The news has major implications for Wall Street. It threatens the close of a deal many arbitrage funds had considered all but wrapped up. VMware earlier this month said it expected the deal to close by the end of the month and had just asked shareholders to make elections on the stock portion of the takeover. It could have an even bigger impact on private equity. VMWare’s existing owners Michael Dell and US technology private equity group Silver Lake stand to get billions in cash from its close.
Now the outcome hangs in the balance for a half-cash and half-stock deal that has risen in value since being agreed in May 2022, due to Broadcom’s soaring stock price. Everyone now has to rejigger their expectations. “On Friday last week, this was trading with a greater than 90 per cent probability of success and now it is trading like a coin flip,” said one large hedge fund investor. Beijing is unlikely to block the deal formally, industry insiders told the FT, but it could extend the review process indefinitely until both parties give up the deal. Such a move comes after Washington further tightened strict export controls this week on artificial intelligence chip sales to China, which will severely hamper Chinese tech groups’ AI development.

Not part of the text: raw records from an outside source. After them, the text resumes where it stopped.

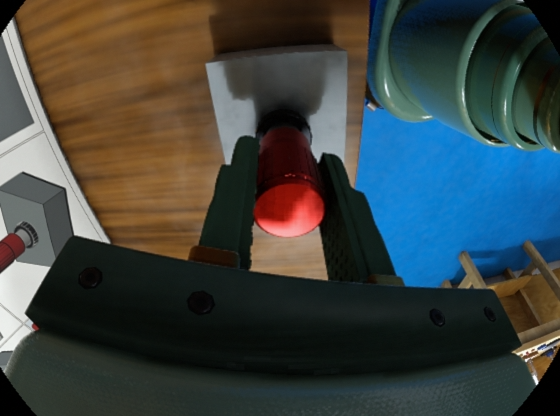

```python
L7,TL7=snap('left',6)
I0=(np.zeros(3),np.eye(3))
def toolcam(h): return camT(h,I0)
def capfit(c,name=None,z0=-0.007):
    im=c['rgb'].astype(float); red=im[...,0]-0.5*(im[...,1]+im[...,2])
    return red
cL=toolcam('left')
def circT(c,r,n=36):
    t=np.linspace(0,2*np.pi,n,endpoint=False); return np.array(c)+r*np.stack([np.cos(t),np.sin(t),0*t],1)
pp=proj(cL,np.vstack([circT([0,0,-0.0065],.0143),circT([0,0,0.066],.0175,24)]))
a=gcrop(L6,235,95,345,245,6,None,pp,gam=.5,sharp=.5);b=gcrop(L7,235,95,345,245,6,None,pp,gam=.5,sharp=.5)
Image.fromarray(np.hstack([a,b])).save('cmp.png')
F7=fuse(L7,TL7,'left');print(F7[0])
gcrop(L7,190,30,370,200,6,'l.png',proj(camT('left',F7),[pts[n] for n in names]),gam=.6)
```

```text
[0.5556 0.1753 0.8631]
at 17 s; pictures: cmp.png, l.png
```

Shares in VMware fell nearly 10 per cent in trading in New York on Thursday. Deals between large multinationals in which either party generates revenues in China of more than $55mn must be approved by Beijing’s anti-monopoly police. This would be the latest time China has used its anti-monopoly oversight to scupper a large acquisition by a US tech group as relations deteriorate between the two superpowers. Semiconductor giant Intel in August cancelled its $5.4bn acquisition of Israeli chipmaker Tower Semiconductor after failing to get the green light from Beijing. Were the deal to prove undoable, it would be yet another hit in a rough year for merger arbs, whilst cancelling a massive private equity exit at a time when limited partners have grown frustrated with the slow drip of cash being returned to them by buyout firms.